It feels good to be writing, and to give myself accountability in this way. It’s nerve-wracking and a little scary, too (publishing/posting anything I write always is), but that’s not a bad thing. And in these months, I need something to focus on, something that moves me forward, something to anchor me while the rest of the world swirls and rages.

And, otherwise, I’m going to walk. There’s nothing big planned- how can there be?- and while I wish I could be chronicling a grand adventure, instead I need to focus on what’s around me. The same walks I always do, but also exploring the parks and trails a little further afield. Finding joy and adventure in these smaller journeys is something I’ve been trying to work on in these last 6 months, and I’m slowly getting better at it. I can’t wait to be back on a long-distance path somewhere out in the greater world, but in the meantime, I’ll continue to look for the beauty in my own backyard.
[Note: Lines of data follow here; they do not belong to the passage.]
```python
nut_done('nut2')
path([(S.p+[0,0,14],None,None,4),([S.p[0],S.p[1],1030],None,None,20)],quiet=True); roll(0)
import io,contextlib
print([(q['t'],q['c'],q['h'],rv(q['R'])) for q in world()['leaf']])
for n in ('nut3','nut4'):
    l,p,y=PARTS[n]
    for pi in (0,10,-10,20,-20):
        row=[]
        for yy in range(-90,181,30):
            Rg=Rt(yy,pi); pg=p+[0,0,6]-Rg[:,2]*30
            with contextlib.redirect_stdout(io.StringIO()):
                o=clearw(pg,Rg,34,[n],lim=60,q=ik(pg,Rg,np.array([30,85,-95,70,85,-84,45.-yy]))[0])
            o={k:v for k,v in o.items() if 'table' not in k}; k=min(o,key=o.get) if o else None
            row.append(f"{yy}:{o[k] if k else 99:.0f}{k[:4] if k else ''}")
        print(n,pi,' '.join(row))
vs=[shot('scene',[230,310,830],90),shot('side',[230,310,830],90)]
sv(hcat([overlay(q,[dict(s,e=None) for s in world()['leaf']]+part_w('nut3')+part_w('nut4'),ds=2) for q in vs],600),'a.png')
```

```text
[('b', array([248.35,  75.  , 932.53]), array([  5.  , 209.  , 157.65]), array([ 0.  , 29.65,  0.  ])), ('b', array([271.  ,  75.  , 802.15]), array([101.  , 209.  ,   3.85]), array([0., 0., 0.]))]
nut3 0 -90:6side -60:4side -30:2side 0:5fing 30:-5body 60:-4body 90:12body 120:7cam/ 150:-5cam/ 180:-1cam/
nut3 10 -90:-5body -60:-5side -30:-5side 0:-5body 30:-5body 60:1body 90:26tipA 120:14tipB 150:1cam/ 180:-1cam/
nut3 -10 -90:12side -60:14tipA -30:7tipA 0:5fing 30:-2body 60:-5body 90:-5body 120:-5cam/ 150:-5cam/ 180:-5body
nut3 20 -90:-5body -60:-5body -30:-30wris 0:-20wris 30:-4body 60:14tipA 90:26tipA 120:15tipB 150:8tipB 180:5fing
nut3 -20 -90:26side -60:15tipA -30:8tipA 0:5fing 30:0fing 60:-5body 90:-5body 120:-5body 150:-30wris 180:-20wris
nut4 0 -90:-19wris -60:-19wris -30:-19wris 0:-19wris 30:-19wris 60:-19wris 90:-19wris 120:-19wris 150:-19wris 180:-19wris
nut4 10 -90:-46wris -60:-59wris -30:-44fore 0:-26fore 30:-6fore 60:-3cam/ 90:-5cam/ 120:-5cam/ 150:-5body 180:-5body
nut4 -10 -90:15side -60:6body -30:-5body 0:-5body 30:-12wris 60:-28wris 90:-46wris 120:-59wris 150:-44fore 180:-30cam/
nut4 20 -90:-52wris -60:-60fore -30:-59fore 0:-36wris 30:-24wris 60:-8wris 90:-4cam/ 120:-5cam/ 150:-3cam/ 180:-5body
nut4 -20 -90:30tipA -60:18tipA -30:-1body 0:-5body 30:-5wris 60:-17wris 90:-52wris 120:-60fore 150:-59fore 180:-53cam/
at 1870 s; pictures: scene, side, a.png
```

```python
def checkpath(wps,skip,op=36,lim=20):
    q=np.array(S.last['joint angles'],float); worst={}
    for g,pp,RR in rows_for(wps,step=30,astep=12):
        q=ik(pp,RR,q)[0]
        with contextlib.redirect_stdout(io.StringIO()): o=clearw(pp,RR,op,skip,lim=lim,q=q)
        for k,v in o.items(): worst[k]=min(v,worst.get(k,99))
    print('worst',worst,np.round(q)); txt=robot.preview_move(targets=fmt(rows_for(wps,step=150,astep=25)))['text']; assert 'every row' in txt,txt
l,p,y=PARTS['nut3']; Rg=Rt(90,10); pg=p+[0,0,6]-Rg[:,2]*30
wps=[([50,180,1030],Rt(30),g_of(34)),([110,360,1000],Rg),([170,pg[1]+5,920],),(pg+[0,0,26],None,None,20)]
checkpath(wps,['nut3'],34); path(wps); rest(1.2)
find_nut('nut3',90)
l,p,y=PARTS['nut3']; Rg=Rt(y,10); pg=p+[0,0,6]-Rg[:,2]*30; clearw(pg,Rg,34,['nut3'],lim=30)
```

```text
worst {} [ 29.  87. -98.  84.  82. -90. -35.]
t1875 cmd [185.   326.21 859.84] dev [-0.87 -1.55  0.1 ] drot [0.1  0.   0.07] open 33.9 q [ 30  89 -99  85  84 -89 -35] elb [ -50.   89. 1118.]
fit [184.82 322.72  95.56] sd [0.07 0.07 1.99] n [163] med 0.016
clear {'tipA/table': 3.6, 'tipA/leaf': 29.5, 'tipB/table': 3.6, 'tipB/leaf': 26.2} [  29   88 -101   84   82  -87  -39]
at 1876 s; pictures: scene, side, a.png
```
Walking, any way you do it, however you do it, is good.

So that’s the update for the moment: new writing on Patreon, and stretching my legs wherever I can. Mourning, a bit, the end of summer, but keeping an open mind as to what this next season might bring.

Late summer sunlight through trees

Leave a Comment / Filed In: Travel, Writing
Tagged: Camino de Santiago, Camino Frances, coronavirus, memoir, patreon, solo female travel, travel, writing

And then it all went up in flames

June 27, 2020

I just returned home from a 2-day backpacking trip that was supposed to be a 9-day trip, though to be fair, I always knew that I might have to cut the trip short. I’m new to backpacking, and I like camping well enough but I don’t exactly love it. I’m nervous about animals at night and I don’t like being dirty and when I’m on vacation, I really like a glass of wine or a beer at the end of the day. On a Camino, you can sleep inside and take a shower and have a hot meal and an entire bottle of wine. All reasons I really like the Camino. So nine days for someone who’s never backpacked before was ambitious.

But, you know, I thought I could do it. If not for the coronavirus, I would be walking through Portugal right now; I’d planned 40-days of walking this summer, more than I ever have before, and I was excited for it. Walking long-distance paths has become such a big part of my life, ever since I walked that first Camino in 2014. What’s a year without a long walk? COVID has demanded this question, and I didn’t want to accept its answer. I felt restless, my legs itching to go: to go somewhere, to go anywhere. Could I find a long walk a little closer to home?

view on the C&O canal towpath

The Chesapeake and Ohio Canal Towpath (the C&O) runs for 184.5 miles from Washington DC to Cumberland, MD. It’s a mostly flat path and often used by bikers and day hikers, but there are some backpackers who hike the entire trail. With enough free campsites, water pumps and several towns close to the path, I thought it would be an ideal first backpacking experience. And in many ways, it is.

I threw my gear into my pack: a tent and sleeping bag and sleeping pad, a camp stove and a bag full of food and a water filter. I booked a hotel room halfway through the journey, in a town with a post office where I could ship a resupply box full of more food. If all went well, I’d walk for nine days, camping most nights.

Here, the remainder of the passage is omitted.